This is the biggest challenge for Dollar Tree's new CEO

With extensive experience in retail, Dreiling takes over as director of Dollar Tree. Learn about the challenges he will face.

Value-oriented reseller dollar tree (DLT 0.59%) will soon have a new CEO. Rick Dreiling, who is currently the chain's executive chairman, will officially take over day-to-day management from Mike Witynski on January 29.

There's no denying he has what it takes. Dreiling, 69, has over 50 years of retail experience, including a seven-year stint as CEO of its main rival, Dollar Tree. general dollar (GD -0.54%). The question is, however, can Dreiling do something that Witynski couldn't do for the underperforming discount? If he can, it's pretty clear where he'll start.

Dollar Tree's Surprising Pain Point

If you're not aware, Dollar Tree is no longer just Dollar Tree. The company acquired Family Dollar in 2015, combining two distinct businesses. Family Dollar is a chain of value-oriented stores that sell merchandise at a variety of price points, while Dollar Tree's ploy from the beginning has been to sell everything it offers for the singular price of $1.

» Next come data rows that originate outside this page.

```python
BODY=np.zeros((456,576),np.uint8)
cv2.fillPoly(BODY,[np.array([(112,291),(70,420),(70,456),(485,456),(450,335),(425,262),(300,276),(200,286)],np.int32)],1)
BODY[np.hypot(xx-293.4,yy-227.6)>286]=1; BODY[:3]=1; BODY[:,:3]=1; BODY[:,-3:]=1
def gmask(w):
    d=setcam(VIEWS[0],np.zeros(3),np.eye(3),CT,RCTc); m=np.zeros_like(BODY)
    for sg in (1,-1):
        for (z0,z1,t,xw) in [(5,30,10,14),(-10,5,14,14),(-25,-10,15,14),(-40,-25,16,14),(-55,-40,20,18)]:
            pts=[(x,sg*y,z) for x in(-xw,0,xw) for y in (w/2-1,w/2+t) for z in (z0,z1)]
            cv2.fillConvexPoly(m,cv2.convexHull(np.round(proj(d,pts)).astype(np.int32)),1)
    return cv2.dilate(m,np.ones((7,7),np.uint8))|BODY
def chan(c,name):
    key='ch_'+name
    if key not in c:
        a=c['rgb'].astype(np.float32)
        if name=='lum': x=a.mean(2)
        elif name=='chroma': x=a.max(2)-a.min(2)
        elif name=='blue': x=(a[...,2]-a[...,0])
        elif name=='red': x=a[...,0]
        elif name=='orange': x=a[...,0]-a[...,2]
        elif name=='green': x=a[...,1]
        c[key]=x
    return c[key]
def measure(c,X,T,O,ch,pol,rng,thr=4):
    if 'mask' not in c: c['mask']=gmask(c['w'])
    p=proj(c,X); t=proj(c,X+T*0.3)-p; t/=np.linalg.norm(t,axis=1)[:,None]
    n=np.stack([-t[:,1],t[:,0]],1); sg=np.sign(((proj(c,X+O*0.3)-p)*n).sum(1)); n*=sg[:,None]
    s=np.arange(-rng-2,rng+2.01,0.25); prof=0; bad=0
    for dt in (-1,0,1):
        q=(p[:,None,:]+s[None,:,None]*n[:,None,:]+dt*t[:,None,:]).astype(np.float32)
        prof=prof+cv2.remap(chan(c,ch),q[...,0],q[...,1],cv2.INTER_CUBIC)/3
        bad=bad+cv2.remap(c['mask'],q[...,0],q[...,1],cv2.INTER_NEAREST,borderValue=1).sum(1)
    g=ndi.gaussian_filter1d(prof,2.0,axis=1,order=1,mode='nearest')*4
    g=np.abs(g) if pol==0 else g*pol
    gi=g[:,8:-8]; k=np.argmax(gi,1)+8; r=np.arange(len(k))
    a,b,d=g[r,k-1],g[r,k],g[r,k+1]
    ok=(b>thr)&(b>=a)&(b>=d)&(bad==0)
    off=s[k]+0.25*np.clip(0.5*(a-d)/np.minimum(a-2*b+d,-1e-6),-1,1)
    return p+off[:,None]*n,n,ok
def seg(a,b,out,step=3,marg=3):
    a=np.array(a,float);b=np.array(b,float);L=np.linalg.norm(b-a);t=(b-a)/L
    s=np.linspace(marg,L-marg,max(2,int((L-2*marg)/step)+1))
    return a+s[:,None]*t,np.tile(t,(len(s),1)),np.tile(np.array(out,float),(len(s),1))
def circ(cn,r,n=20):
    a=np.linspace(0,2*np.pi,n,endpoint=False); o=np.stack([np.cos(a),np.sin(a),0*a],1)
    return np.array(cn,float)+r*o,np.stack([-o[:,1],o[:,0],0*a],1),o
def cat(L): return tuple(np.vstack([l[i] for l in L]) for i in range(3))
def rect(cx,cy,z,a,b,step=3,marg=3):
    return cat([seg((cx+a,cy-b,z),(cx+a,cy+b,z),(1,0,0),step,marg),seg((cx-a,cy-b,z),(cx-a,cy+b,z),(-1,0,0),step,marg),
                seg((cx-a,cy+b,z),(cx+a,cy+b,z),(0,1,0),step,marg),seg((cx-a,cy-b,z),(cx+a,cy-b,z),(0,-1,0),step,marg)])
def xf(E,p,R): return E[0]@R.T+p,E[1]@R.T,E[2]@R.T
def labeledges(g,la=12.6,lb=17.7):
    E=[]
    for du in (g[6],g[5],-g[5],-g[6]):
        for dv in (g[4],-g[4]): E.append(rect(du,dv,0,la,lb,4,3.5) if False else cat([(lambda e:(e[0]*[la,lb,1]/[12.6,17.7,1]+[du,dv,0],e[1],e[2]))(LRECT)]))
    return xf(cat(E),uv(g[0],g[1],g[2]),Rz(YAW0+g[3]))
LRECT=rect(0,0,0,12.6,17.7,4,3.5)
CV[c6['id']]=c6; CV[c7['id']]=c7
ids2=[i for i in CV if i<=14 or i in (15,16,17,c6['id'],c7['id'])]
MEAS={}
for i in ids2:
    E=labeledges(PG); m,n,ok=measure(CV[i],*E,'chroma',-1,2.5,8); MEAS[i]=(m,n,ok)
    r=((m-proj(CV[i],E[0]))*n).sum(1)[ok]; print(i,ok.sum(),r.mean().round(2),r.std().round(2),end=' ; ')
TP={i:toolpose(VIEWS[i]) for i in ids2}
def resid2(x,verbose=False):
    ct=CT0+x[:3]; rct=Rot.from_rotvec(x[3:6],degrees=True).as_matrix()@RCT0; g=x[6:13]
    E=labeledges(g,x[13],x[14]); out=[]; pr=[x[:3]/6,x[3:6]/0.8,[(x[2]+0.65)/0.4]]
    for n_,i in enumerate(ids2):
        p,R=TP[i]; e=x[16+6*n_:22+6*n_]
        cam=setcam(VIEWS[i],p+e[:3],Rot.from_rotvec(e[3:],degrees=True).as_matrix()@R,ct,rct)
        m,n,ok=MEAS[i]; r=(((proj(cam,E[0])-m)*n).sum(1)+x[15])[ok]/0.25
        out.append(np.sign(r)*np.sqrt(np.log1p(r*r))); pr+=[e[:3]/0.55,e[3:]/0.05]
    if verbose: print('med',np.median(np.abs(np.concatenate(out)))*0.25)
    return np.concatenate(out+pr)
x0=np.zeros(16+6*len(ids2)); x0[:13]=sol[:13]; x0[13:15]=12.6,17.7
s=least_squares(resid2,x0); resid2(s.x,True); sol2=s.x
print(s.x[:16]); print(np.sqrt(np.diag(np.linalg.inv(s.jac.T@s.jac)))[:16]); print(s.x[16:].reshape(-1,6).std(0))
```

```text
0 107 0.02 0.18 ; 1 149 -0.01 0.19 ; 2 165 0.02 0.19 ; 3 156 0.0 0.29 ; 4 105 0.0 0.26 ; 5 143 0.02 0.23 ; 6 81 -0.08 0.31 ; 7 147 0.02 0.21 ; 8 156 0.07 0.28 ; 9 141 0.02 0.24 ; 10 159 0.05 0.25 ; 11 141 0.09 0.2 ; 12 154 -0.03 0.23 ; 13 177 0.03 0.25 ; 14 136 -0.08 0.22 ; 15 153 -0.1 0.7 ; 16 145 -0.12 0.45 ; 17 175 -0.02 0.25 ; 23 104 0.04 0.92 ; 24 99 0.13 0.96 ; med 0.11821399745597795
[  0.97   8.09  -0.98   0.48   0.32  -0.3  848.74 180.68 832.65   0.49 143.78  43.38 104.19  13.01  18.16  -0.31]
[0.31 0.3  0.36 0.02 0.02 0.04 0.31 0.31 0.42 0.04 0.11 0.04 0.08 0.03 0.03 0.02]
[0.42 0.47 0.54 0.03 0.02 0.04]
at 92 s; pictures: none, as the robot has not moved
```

Since then, inflation has forced that value down to $1.25. In fact, in an effort to keep Dollar Tree's assortment attractive enough to keep shoppers coming back and combat the impact of inflation, many Dollar Tree stores now sell a small selection of products for more than $1.25 each (though these items still offer good overall value). However, the Dollar Tree brand has apparently struggled to find a sustainable balance between its rising inventory costs and customers' long-held price expectations.

Interestingly, however, it's not Dollar Tree's arm that's weighing on the parent company's profits. It's Family Dollar, and this despite the chain's pricing flexibility.

The image below tells the story, comparing the similar top lines of the two units and the strangely disparate bottom lines of the two chains.

Data source: Dollar Tree. Chart by author. All dollar amounts are in millions.

Here is perhaps the most relevant comparison of each network's gross margin and operating margin rates.

Data source: Dollar Tree. Chart by author.

For perspective, Dollar General's gross margin rates are typically in the order of 31%, while its net operating margins hover around 9%.

There's an explanation for the strikingly different results produced by Dollar Tree and Family Dollar: the different merchandise mixes sold by the two business segments. About half of Dollar Tree's revenue comes from the sale of consumable goods, such as food, while the other half is driven by the sale of various non-consumable goods. However, about three-quarters of Family Dollar's revenue comes from sales of supplies, where profit margins tend to be thin. The remainder is evenly divided between housewares, clothing, seasonal items, and electronics. These categories tend to be more profitable than food and other regularly consumed items. Family Dollar doesn't sell much of these other merchandise.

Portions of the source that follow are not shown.